Published 7 July 2001

From Rioch Edwards-Brown, The Five Percenters

Jennian Geddes’s study on shaken baby syndrome (16 June, p 4) is an important breakthrough for families wrongly accused of shaking, whom our organisation represents.

Imaging techniques and clinical investigations cannot distinguish with certainty between accidental and inflicted injury. And deciding on the cause of death is even more difficult when, as sometimes happens, a parent admits shaking their baby in an attempt to revive it.

We call ourselves The Five Percenters because some doctors say that shaken baby syndrome is the correct diagnosis in 95 per cent of cases, but not in the other 5 per cent.

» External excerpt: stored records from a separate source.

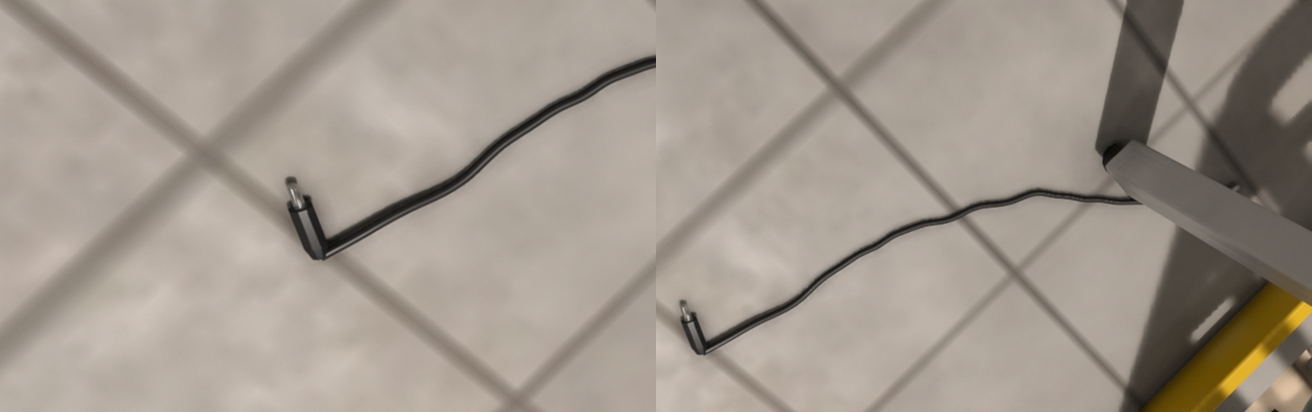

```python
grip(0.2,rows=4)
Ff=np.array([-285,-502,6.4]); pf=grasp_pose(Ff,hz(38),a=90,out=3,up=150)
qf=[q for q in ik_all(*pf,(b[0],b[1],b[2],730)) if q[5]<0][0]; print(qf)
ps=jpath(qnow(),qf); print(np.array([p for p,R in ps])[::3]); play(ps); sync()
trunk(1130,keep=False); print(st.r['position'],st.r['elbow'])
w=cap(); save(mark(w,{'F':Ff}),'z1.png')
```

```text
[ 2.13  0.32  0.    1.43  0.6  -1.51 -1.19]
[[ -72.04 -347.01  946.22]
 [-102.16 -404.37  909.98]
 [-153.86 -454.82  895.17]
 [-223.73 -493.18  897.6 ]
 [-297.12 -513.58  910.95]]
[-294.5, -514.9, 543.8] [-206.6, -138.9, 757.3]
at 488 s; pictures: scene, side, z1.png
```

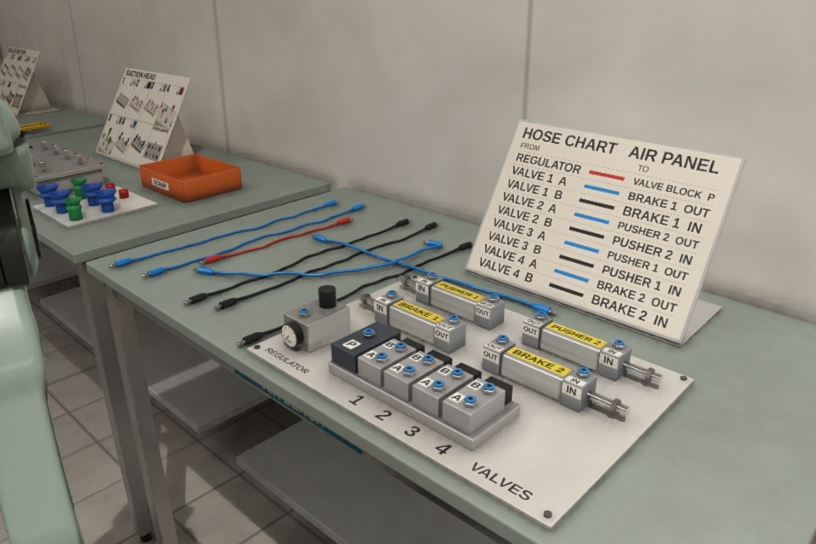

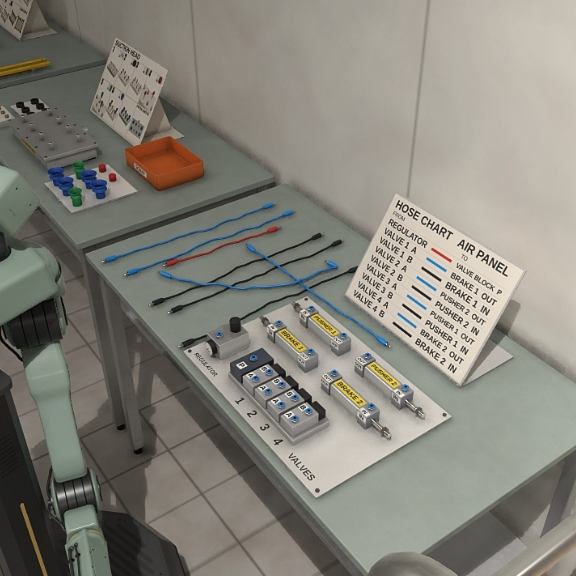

Our organisation gives information and advice to families who say they have been wrongly accused of shaken baby syndrome. We have collected data on 115 families in Britain and 43 in the US, and work with legal teams and other health professionals involved in investigations of alleged SBS.

We have also been contacted by doctors who say they have been pressured into diagnosing SBS when they felt that the cause was something else. We are now looking for funding to collate our data and help change the way SBS is diagnosed.

During our research we have found several other possible causes of the injuries commonly associated with SBS. These include non-malicious shaking, undiagnosed birth trauma, infection, accident, bone, blood and metabolic disorders, cot death and undiagnosed vaccine damage.

Shaken baby syndrome remains a poorly researched condition that embraces a range of symptoms, and the interpretation of those symptoms sets parents against doctors with appalling consequences for all concerned.